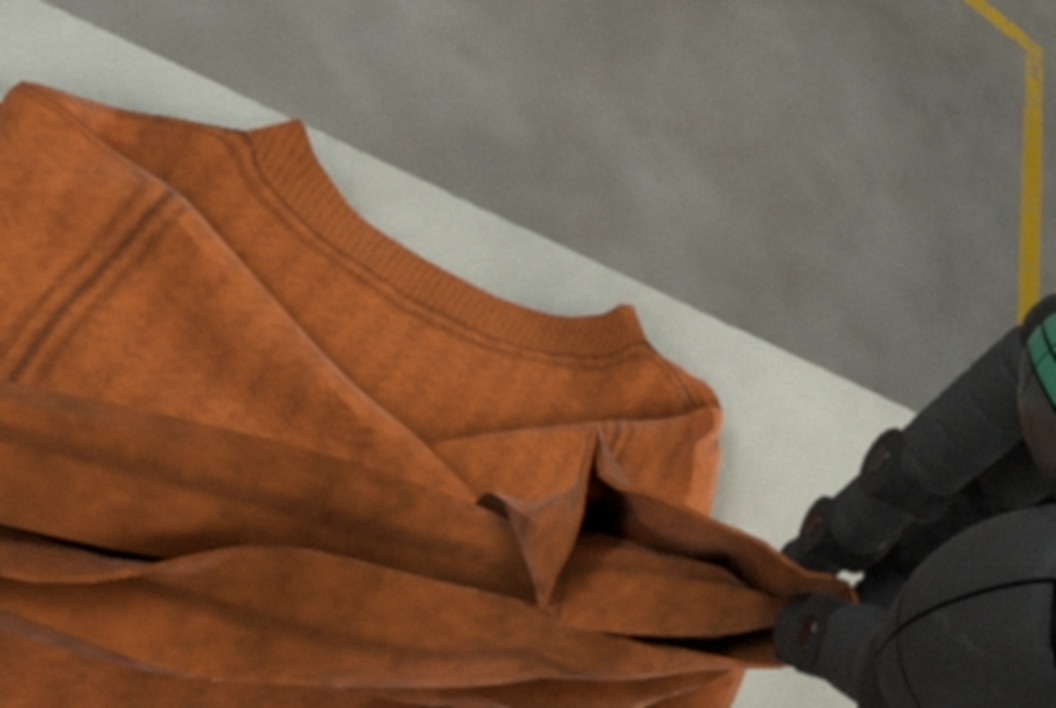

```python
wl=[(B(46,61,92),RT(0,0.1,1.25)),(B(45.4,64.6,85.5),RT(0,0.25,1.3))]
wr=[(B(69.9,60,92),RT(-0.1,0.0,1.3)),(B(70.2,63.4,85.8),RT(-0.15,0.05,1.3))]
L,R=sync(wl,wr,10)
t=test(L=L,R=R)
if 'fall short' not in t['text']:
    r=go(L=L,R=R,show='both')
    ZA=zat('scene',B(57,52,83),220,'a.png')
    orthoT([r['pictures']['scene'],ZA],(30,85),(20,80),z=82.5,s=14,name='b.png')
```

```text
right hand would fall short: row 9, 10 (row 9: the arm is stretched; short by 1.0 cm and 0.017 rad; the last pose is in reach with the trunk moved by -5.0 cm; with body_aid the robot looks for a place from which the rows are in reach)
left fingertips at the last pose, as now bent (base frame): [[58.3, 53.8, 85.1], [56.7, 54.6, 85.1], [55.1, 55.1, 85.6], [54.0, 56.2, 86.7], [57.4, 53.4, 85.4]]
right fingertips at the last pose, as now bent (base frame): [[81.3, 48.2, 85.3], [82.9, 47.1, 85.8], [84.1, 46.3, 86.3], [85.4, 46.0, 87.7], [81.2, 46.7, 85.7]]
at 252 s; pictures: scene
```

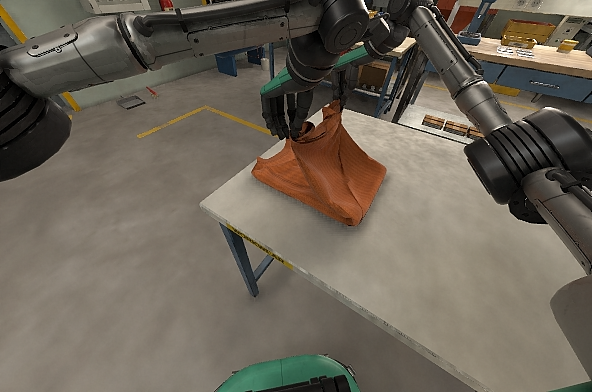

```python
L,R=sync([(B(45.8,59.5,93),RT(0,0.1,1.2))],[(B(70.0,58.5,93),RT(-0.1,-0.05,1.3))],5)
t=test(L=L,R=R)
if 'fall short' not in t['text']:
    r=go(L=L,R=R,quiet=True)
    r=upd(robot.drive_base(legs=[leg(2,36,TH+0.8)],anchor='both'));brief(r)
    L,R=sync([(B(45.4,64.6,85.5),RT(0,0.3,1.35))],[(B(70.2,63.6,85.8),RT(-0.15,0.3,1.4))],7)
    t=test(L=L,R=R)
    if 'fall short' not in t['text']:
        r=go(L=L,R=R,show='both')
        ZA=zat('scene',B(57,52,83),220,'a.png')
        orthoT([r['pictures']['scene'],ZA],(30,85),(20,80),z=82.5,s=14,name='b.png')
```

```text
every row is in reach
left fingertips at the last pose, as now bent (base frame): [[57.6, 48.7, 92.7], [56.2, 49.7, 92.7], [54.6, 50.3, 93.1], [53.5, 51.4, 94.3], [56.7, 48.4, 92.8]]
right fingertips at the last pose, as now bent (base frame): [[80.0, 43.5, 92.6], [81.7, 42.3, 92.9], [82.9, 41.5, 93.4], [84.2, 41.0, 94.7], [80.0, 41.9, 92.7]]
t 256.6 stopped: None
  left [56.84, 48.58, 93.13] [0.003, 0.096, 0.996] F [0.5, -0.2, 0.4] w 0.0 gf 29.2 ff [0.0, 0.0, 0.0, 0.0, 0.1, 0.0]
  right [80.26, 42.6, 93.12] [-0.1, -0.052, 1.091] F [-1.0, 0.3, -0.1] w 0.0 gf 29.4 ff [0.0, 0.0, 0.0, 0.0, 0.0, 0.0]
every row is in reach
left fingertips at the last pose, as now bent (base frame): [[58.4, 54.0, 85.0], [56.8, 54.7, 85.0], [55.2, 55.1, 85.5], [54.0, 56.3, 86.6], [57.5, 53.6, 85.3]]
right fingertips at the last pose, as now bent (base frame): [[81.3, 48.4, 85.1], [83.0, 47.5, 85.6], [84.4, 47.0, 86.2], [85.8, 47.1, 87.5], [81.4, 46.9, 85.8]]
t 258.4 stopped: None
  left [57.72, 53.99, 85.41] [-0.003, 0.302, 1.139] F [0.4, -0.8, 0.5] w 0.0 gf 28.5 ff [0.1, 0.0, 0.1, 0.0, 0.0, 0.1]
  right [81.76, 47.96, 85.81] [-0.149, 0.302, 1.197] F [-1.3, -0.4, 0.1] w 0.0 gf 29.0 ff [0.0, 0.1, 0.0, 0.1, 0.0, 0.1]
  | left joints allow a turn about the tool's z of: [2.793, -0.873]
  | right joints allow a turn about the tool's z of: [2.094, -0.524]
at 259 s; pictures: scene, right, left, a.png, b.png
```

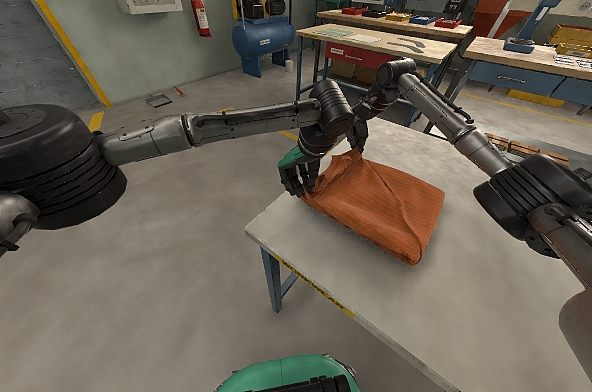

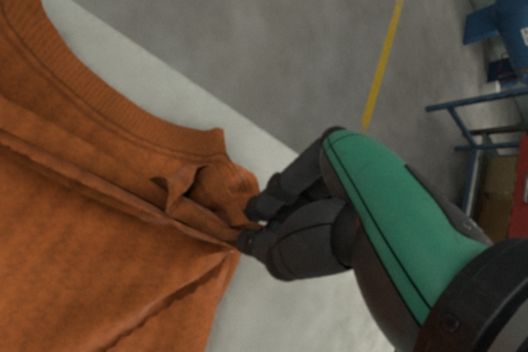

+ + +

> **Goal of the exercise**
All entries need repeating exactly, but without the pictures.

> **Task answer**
```python
wl=[(B(46,61,92),RT(0,0.1,1.25)),(B(45.4,64.6,85.5),RT(0,0.25,1.3))]
wr=[(B(69.9,60,92),RT(-0.1,0.0,1.3)),(B(70.2,63.4,85.8),RT(-0.15,0.05,1.3))]
L,R=sync(wl,wr,10)
t=test(L=L,R=R)
if 'fall short' not in t['text']:
    r=go(L=L,R=R,show='both')
    ZA=zat('scene',B(57,52,83),220,'a.png')
    orthoT([r['pictures']['scene'],ZA],(30,85),(20,80),z=82.5,s=14,name='b.png')
```

```text
right hand would fall short: row 9, 10 (row 9: the arm is stretched; short by 1.0 cm and 0.017 rad; the last pose is in reach with the trunk moved by -5.0 cm; with body_aid the robot looks for a place from which the rows are in reach)
left fingertips at the last pose, as now bent (base frame): [[58.3, 53.8, 85.1], [56.7, 54.6, 85.1], [55.1, 55.1, 85.6], [54.0, 56.2, 86.7], [57.4, 53.4, 85.4]]
right fingertips at the last pose, as now bent (base frame): [[81.3, 48.2, 85.3], [82.9, 47.1, 85.8], [84.1, 46.3, 86.3], [85.4, 46.0, 87.7], [81.2, 46.7, 85.7]]
at 252 s; pictures: scene
```


```python
L,R=sync([(B(45.8,59.5,93),RT(0,0.1,1.2))],[(B(70.0,58.5,93),RT(-0.1,-0.05,1.3))],5)
t=test(L=L,R=R)
if 'fall short' not in t['text']:
    r=go(L=L,R=R,quiet=True)
    r=upd(robot.drive_base(legs=[leg(2,36,TH+0.8)],anchor='both'));brief(r)
    L,R=sync([(B(45.4,64.6,85.5),RT(0,0.3,1.35))],[(B(70.2,63.6,85.8),RT(-0.15,0.3,1.4))],7)
    t=test(L=L,R=R)
    if 'fall short' not in t['text']:
        r=go(L=L,R=R,show='both')
        ZA=zat('scene',B(57,52,83),220,'a.png')
        orthoT([r['pictures']['scene'],ZA],(30,85),(20,80),z=82.5,s=14,name='b.png')
```

```text
every row is in reach
left fingertips at the last pose, as now bent (base frame): [[57.6, 48.7, 92.7], [56.2, 49.7, 92.7], [54.6, 50.3, 93.1], [53.5, 51.4, 94.3], [56.7, 48.4, 92.8]]
right fingertips at the last pose, as now bent (base frame): [[80.0, 43.5, 92.6], [81.7, 42.3, 92.9], [82.9, 41.5, 93.4], [84.2, 41.0, 94.7], [80.0, 41.9, 92.7]]
t 256.6 stopped: None
  left [56.84, 48.58, 93.13] [0.003, 0.096, 0.996] F [0.5, -0.2, 0.4] w 0.0 gf 29.2 ff [0.0, 0.0, 0.0, 0.0, 0.1, 0.0]
  right [80.26, 42.6, 93.12] [-0.1, -0.052, 1.091] F [-1.0, 0.3, -0.1] w 0.0 gf 29.4 ff [0.0, 0.0, 0.0, 0.0, 0.0, 0.0]
every row is in reach
left fingertips at the last pose, as now bent (base frame): [[58.4, 54.0, 85.0], [56.8, 54.7, 85.0], [55.2, 55.1, 85.5], [54.0, 56.3, 86.6], [57.5, 53.6, 85.3]]
right fingertips at the last pose, as now bent (base frame): [[81.3, 48.4, 85.1], [83.0, 47.5, 85.6], [84.4, 47.0, 86.2], [85.8, 47.1, 87.5], [81.4, 46.9, 85.8]]
t 258.4 stopped: None
  left [57.72, 53.99, 85.41] [-0.003, 0.302, 1.139] F [0.4, -0.8, 0.5] w 0.0 gf 28.5 ff [0.1, 0.0, 0.1, 0.0, 0.0, 0.1]
  right [81.76, 47.96, 85.81] [-0.149, 0.302, 1.197] F [-1.3, -0.4, 0.1] w 0.0 gf 29.0 ff [0.0, 0.1, 0.0, 0.1, 0.0, 0.1]
  | left joints allow a turn about the tool's z of: [2.793, -0.873]
  | right joints allow a turn about the tool's z of: [2.094, -0.524]
at 259 s; pictures: scene, right, left, a.png, b.png
```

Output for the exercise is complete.